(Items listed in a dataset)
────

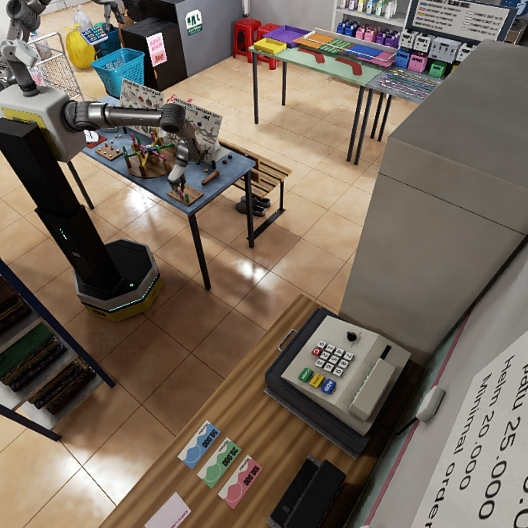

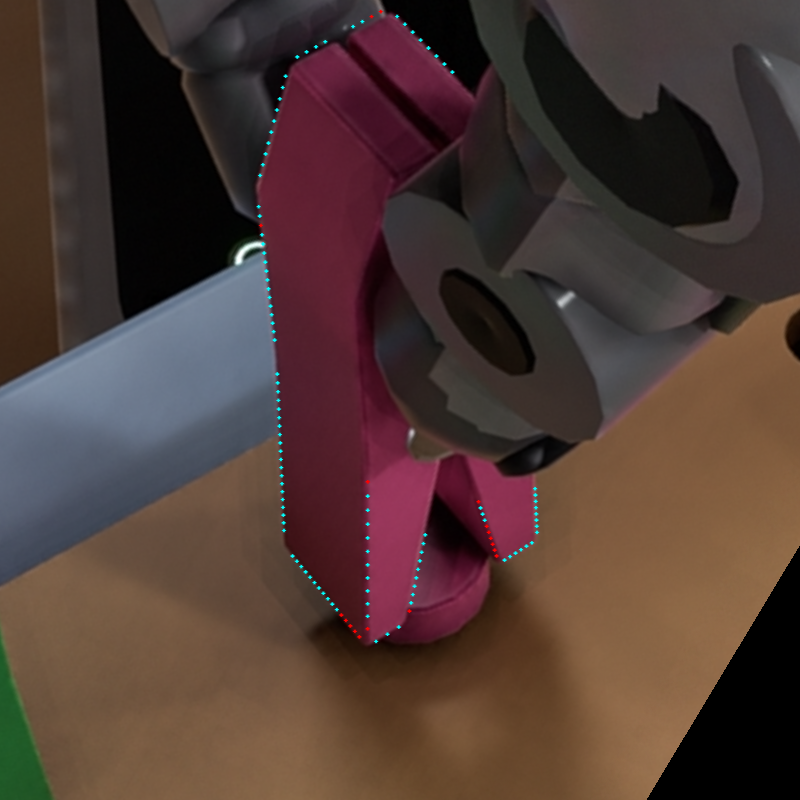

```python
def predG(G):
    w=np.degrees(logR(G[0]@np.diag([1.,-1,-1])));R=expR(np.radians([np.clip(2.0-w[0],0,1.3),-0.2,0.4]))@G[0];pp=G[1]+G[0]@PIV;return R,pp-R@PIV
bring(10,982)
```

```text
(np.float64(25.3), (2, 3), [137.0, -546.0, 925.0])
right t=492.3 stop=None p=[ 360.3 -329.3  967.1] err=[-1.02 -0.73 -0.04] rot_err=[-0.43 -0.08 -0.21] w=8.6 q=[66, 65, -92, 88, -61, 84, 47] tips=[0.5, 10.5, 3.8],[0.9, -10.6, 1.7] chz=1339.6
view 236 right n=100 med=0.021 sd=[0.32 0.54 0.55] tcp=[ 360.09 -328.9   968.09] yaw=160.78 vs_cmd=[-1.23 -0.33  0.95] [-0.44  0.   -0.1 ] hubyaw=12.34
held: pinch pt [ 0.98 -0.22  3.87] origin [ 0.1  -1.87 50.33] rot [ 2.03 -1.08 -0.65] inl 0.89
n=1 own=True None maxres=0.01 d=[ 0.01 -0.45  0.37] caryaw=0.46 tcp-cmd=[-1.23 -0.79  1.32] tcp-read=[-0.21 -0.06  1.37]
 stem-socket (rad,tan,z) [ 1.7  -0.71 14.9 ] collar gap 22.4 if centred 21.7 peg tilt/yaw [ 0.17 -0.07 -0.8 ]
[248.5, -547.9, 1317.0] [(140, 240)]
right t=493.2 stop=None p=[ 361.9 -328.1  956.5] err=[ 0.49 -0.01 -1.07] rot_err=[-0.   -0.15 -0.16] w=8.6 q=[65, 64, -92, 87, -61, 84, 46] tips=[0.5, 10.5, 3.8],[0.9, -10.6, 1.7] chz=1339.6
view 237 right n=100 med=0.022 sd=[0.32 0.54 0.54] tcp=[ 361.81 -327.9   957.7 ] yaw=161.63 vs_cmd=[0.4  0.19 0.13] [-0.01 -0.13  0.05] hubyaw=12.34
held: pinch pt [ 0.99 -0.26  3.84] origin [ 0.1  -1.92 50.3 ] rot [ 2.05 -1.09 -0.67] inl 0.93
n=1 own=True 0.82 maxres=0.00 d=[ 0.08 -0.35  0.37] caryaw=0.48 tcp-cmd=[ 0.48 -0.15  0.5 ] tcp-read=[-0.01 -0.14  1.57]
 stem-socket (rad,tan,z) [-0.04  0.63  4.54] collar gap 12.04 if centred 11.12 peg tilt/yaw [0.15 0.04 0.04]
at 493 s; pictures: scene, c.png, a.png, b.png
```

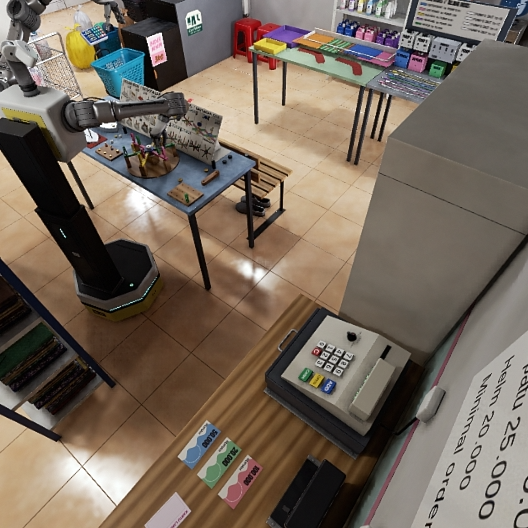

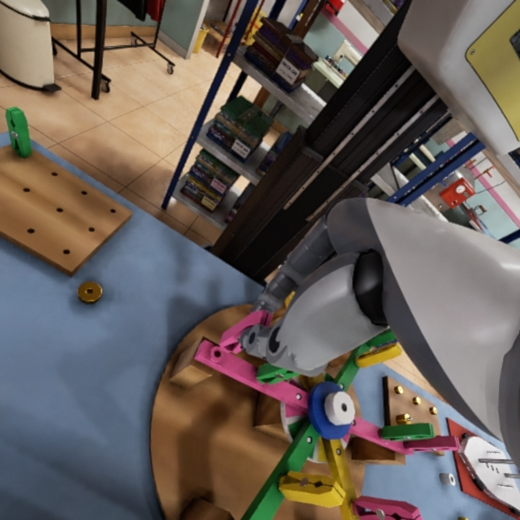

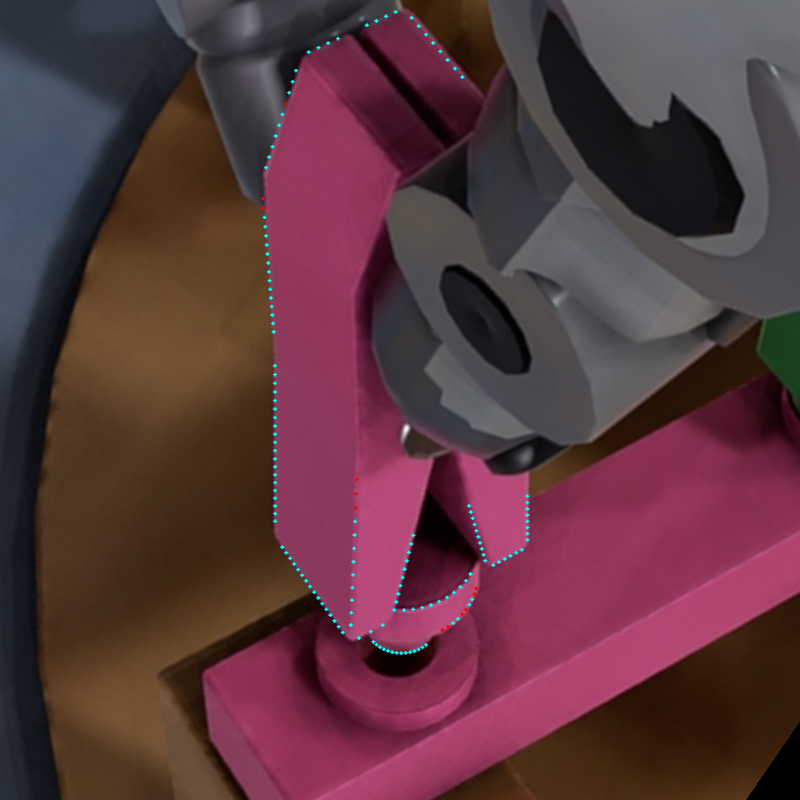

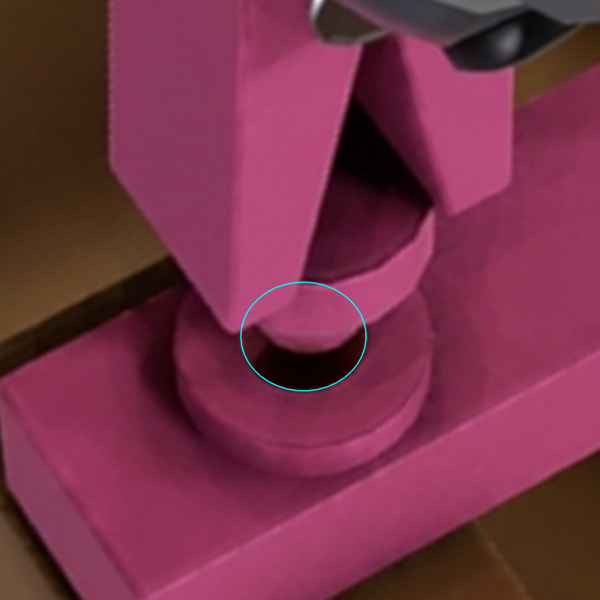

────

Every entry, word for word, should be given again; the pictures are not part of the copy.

```python
def predG(G):
    w=np.degrees(logR(G[0]@np.diag([1.,-1,-1])));R=expR(np.radians([np.clip(2.0-w[0],0,1.3),-0.2,0.4]))@G[0];pp=G[1]+G[0]@PIV;return R,pp-R@PIV
bring(10,982)
```

```text
(np.float64(25.3), (2, 3), [137.0, -546.0, 925.0])
right t=492.3 stop=None p=[ 360.3 -329.3  967.1] err=[-1.02 -0.73 -0.04] rot_err=[-0.43 -0.08 -0.21] w=8.6 q=[66, 65, -92, 88, -61, 84, 47] tips=[0.5, 10.5, 3.8],[0.9, -10.6, 1.7] chz=1339.6
view 236 right n=100 med=0.021 sd=[0.32 0.54 0.55] tcp=[ 360.09 -328.9   968.09] yaw=160.78 vs_cmd=[-1.23 -0.33  0.95] [-0.44  0.   -0.1 ] hubyaw=12.34
held: pinch pt [ 0.98 -0.22  3.87] origin [ 0.1  -1.87 50.33] rot [ 2.03 -1.08 -0.65] inl 0.89
n=1 own=True None maxres=0.01 d=[ 0.01 -0.45  0.37] caryaw=0.46 tcp-cmd=[-1.23 -0.79  1.32] tcp-read=[-0.21 -0.06  1.37]
 stem-socket (rad,tan,z) [ 1.7  -0.71 14.9 ] collar gap 22.4 if centred 21.7 peg tilt/yaw [ 0.17 -0.07 -0.8 ]
[248.5, -547.9, 1317.0] [(140, 240)]
right t=493.2 stop=None p=[ 361.9 -328.1  956.5] err=[ 0.49 -0.01 -1.07] rot_err=[-0.   -0.15 -0.16] w=8.6 q=[65, 64, -92, 87, -61, 84, 46] tips=[0.5, 10.5, 3.8],[0.9, -10.6, 1.7] chz=1339.6
view 237 right n=100 med=0.022 sd=[0.32 0.54 0.54] tcp=[ 361.81 -327.9   957.7 ] yaw=161.63 vs_cmd=[0.4  0.19 0.13] [-0.01 -0.13  0.05] hubyaw=12.34
held: pinch pt [ 0.99 -0.26  3.84] origin [ 0.1  -1.92 50.3 ] rot [ 2.05 -1.09 -0.67] inl 0.93
n=1 own=True 0.82 maxres=0.00 d=[ 0.08 -0.35  0.37] caryaw=0.48 tcp-cmd=[ 0.48 -0.15  0.5 ] tcp-read=[-0.01 -0.14  1.57]
 stem-socket (rad,tan,z) [-0.04  0.63  4.54] collar gap 12.04 if centred 11.12 peg tilt/yaw [0.15 0.04 0.04]
at 493 s; pictures: scene, c.png, a.png, b.png
```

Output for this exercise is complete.